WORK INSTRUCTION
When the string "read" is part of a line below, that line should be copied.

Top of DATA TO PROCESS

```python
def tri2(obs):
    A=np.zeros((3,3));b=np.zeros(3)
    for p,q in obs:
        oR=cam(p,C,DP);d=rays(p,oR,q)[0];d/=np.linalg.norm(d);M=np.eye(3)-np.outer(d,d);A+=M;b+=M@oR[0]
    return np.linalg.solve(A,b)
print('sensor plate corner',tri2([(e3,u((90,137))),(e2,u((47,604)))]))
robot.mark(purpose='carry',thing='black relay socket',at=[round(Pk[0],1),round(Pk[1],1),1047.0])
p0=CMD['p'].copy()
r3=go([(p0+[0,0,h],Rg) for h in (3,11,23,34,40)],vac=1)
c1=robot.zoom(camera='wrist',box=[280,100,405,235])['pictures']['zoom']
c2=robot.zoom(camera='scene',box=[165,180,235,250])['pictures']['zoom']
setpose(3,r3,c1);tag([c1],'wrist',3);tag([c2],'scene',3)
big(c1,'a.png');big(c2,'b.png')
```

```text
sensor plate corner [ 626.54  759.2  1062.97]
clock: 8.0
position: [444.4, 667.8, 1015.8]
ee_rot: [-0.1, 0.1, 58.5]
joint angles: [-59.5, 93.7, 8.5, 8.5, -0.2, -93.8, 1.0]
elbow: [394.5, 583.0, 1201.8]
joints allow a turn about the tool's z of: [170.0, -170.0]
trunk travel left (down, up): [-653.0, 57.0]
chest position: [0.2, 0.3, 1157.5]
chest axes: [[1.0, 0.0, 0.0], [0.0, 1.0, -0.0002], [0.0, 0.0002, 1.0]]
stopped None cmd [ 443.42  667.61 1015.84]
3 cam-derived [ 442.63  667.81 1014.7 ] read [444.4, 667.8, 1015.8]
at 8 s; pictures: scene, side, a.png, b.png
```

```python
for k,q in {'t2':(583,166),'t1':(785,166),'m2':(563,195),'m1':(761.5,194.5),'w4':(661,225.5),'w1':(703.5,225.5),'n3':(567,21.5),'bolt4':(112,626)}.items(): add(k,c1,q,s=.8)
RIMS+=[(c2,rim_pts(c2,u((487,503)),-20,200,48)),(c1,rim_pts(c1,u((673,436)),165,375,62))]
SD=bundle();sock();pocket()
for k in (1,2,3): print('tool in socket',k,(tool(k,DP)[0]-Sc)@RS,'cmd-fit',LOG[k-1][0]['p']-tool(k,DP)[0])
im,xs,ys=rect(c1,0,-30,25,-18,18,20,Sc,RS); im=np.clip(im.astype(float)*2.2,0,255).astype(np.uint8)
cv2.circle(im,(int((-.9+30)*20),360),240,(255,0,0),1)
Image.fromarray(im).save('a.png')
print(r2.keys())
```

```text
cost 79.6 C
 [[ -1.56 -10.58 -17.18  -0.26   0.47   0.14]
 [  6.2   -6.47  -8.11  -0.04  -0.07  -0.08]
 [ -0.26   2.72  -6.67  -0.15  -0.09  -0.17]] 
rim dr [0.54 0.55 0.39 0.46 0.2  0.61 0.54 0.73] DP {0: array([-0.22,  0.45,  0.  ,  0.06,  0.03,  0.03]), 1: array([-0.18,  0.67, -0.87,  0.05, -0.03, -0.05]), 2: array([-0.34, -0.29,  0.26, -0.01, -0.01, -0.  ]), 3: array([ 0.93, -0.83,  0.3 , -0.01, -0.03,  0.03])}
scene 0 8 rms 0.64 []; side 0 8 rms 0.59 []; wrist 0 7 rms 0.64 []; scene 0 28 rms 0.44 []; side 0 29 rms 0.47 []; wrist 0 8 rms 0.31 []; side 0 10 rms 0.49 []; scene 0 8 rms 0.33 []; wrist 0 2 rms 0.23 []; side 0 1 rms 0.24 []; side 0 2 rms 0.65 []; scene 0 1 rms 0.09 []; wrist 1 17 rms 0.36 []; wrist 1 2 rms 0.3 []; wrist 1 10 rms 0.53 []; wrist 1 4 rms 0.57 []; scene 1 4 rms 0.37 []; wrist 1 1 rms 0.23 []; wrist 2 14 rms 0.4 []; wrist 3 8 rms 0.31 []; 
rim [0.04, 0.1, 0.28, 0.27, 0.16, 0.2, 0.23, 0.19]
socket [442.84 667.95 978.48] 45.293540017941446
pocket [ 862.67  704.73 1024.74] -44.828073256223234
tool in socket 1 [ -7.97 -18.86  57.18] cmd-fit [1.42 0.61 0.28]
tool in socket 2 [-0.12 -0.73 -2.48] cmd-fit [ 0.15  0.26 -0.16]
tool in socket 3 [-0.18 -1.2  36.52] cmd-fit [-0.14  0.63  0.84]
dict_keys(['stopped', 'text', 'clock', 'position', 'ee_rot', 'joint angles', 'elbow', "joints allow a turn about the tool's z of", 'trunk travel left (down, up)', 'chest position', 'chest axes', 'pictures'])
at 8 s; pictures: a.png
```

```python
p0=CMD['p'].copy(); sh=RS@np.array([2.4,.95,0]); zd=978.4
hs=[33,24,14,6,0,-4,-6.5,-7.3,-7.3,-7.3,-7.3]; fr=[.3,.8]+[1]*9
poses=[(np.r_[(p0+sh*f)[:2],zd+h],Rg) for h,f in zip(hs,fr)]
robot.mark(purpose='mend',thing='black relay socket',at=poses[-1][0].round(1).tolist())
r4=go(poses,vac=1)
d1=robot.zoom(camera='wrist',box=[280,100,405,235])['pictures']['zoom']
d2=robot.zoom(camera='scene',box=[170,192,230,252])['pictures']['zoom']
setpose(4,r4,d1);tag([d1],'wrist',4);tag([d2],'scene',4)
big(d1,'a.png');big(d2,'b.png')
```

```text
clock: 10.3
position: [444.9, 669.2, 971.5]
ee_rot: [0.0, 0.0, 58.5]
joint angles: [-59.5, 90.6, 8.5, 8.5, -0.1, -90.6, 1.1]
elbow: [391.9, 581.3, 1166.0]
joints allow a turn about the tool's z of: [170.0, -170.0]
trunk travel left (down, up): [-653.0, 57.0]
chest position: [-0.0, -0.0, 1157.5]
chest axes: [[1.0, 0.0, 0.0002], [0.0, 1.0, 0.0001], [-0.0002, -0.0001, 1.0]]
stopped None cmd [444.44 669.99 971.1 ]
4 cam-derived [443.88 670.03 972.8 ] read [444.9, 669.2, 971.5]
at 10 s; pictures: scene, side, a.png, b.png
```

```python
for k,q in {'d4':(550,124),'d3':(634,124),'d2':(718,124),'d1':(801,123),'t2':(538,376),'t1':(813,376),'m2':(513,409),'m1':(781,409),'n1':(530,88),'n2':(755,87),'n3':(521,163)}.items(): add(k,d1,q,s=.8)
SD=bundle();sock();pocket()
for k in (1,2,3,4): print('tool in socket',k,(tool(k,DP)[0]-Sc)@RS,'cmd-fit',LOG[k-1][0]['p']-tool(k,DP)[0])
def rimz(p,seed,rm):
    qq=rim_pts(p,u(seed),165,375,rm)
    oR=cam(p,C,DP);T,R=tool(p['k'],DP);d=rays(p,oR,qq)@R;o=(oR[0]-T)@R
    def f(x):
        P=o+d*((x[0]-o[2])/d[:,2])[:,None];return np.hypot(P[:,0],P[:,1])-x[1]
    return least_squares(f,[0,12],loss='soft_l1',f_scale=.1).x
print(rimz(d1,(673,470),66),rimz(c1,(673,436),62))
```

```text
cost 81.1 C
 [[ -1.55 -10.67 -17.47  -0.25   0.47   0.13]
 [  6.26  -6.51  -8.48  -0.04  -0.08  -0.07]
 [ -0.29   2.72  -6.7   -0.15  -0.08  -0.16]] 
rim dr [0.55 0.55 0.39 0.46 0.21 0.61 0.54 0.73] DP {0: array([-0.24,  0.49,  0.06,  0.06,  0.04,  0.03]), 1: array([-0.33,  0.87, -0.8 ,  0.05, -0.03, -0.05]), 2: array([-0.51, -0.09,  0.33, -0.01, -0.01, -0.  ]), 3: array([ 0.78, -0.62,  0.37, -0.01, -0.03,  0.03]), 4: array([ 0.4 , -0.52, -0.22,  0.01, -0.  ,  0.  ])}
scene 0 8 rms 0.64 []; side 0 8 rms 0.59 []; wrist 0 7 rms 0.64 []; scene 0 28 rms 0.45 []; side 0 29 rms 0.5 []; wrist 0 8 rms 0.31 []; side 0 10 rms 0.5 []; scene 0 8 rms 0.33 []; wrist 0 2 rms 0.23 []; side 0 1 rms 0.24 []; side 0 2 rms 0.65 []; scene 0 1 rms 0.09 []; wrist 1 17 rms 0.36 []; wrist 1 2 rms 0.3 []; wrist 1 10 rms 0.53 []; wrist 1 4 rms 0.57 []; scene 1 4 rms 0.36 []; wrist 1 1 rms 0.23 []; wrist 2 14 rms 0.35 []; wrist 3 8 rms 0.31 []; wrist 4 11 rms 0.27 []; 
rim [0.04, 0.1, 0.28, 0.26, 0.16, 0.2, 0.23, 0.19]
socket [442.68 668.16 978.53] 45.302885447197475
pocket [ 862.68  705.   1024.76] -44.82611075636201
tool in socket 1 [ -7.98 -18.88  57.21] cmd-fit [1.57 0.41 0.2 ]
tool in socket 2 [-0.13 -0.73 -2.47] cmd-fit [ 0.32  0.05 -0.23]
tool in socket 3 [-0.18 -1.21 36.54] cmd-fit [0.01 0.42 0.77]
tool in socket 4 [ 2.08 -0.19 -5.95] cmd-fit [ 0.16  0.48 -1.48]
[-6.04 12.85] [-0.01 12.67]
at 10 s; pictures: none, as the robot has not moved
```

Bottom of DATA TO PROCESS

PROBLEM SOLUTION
3 cam-derived [ 442.63  667.81 1014.7 ] read [444.4, 667.8, 1015.8]
4 cam-derived [443.88 670.03 972.8 ] read [444.9, 669.2, 971.5]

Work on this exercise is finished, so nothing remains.